Phosphorylation of human progesterone receptors at serine-294 by mitogen-activated protein kinase signals their degradation by the 26S proteasome

Abstract

Ligand-dependent down-regulation that leads to rapid and extensive loss of protein is characteristic of several nuclear steroid receptors, including human progesterone receptors (PRs). In breast cancer cells, >95% of PRs are degraded 6 h after the start of progestin treatment. The mechanism for down-regulation is unknown. We examined the role of PR phosphorylation by mitogen-activated protein kinases (MAPKs) in this process.

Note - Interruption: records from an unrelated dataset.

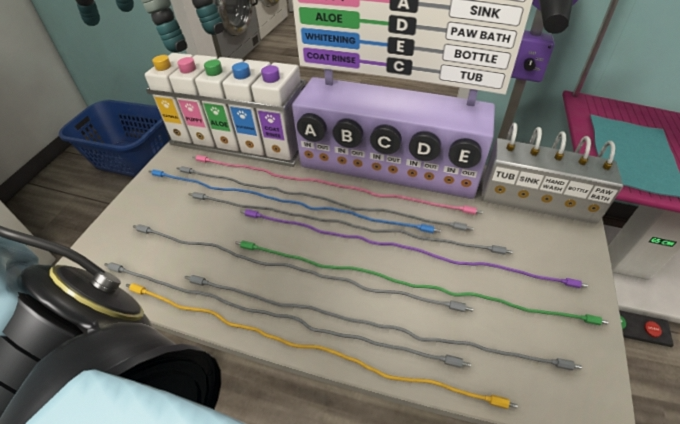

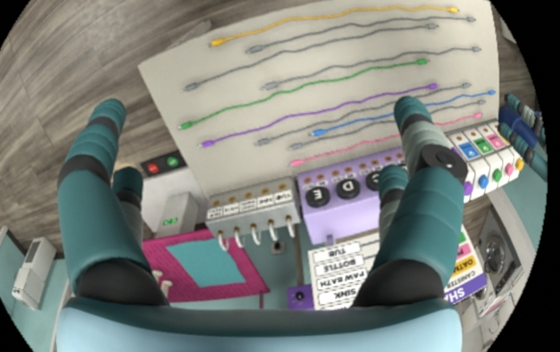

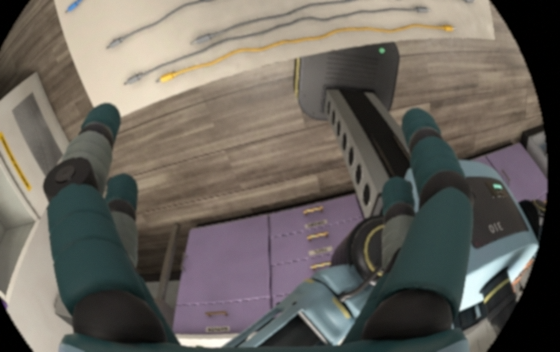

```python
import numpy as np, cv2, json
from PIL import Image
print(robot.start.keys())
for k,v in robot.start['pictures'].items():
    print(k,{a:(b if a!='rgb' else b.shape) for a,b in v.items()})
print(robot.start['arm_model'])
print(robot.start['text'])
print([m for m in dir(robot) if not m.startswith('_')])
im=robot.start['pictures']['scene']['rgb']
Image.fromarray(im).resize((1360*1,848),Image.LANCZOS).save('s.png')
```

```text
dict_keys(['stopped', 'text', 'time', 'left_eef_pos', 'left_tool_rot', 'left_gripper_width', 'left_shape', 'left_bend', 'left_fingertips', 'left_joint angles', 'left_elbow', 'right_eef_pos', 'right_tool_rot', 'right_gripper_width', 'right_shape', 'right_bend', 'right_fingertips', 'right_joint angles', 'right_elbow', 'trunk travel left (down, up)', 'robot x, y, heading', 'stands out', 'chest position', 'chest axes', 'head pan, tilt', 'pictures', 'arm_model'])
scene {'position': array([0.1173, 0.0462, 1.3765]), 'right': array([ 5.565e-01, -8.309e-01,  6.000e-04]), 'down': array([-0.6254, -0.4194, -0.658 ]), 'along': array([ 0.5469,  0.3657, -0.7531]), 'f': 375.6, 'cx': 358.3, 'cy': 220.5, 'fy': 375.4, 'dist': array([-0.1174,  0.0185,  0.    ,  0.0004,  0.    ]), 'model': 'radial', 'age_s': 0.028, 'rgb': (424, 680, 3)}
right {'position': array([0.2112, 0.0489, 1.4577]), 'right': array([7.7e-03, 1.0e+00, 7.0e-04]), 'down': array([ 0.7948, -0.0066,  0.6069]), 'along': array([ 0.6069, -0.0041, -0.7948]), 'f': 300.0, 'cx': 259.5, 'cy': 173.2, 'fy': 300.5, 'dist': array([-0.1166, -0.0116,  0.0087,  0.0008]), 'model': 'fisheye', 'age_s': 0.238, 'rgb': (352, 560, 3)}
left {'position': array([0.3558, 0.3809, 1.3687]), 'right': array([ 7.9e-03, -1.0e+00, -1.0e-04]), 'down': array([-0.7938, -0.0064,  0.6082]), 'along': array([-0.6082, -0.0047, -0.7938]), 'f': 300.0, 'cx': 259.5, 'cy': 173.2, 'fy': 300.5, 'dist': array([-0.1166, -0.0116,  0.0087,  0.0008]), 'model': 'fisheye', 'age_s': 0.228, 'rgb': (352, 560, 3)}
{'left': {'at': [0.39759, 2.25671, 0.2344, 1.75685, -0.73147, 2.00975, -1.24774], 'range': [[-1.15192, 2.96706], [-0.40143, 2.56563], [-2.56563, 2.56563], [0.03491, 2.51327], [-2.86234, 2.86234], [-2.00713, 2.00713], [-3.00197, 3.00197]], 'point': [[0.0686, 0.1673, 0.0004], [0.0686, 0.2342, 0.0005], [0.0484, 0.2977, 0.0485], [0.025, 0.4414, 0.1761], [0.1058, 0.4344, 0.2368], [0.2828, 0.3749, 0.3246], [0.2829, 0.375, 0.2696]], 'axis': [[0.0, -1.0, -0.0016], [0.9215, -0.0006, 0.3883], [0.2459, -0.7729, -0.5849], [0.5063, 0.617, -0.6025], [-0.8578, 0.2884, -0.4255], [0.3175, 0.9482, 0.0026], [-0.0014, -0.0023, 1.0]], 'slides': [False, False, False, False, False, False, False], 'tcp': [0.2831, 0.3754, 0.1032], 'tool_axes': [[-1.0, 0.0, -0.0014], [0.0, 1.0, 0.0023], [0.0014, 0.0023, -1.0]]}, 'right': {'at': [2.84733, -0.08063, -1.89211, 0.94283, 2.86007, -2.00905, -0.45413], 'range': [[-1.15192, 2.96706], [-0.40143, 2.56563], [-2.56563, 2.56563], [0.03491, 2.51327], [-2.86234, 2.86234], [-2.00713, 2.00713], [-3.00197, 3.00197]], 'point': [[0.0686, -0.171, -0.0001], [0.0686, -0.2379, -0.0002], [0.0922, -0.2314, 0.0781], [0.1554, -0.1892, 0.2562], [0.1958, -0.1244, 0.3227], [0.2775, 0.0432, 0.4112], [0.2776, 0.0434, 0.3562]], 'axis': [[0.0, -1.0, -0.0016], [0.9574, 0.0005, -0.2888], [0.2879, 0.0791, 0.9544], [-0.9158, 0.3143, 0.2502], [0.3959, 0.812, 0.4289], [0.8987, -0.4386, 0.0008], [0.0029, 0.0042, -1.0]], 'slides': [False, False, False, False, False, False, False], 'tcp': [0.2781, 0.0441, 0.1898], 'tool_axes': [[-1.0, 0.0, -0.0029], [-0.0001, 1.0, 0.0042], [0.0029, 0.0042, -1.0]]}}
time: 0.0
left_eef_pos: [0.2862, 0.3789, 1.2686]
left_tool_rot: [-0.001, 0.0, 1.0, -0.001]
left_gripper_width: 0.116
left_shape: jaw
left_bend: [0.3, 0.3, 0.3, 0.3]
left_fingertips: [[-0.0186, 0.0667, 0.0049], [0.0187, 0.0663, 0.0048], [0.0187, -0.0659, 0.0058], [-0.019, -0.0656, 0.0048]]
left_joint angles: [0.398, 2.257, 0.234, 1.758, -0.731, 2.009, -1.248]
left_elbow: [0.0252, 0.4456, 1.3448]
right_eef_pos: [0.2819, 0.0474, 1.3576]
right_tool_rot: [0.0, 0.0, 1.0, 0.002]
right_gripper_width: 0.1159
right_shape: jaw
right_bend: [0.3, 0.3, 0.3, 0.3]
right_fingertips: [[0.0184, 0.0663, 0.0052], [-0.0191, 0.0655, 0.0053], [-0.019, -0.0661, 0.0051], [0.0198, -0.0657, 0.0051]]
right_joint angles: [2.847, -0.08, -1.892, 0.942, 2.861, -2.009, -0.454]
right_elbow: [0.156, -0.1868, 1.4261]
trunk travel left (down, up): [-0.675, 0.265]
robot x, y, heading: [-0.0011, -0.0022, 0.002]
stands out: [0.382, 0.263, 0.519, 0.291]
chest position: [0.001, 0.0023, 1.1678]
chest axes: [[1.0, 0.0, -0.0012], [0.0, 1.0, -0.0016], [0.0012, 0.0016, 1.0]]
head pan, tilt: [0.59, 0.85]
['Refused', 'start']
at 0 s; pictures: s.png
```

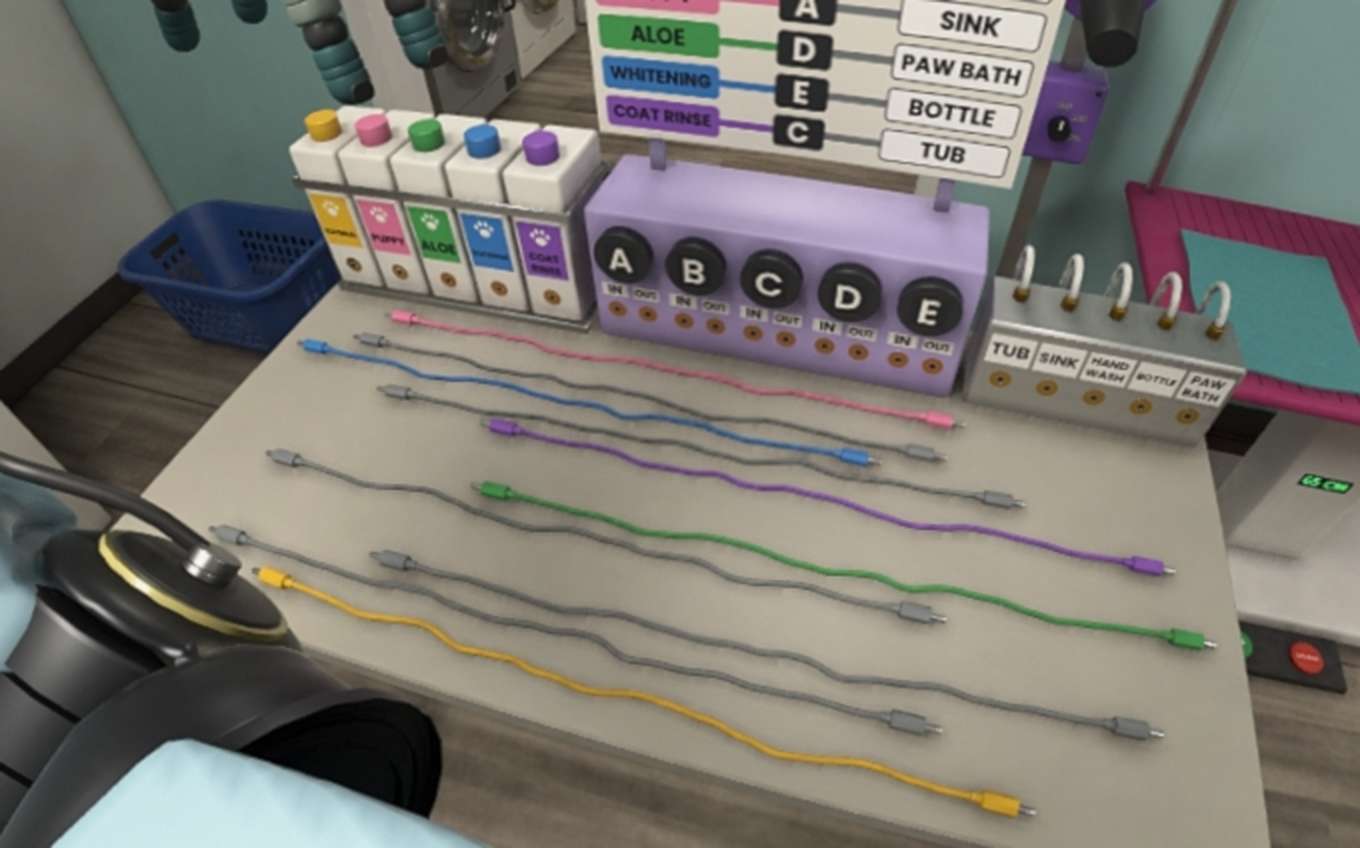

Lactacystin and calpain inhibitor I, specific inhibitors of the 26S proteasome, blocked progestin-induced down-regulation, and ubiquitinated conjugates of PR accumulated in cells. Ligand-dependent PR degradation was also blocked by specific inhibition of p42 and p44 MAPKs. To define the targets of phosphorylation by this kinase, two serine/proline MAPK consensus sites on PR were mutated. We demonstrate that mutation of PR serine-294 to alanine (S294A) specifically and completely prevents ligand-dependent receptor down-regulation. We also find that rapid, ligand-independent degradation of immature PR intermediates occurs by a proteasome-mediated pathway. These results demonstrate that PR destruction, by either of two alternate routes, is mediated by the 26S proteasome. Specifically, down-regulation of mature PRs occurs by a mechanism in which ligand binding activates PR phosphorylation by MAPKs at a unique serine residue, which then targets the receptors for degradation.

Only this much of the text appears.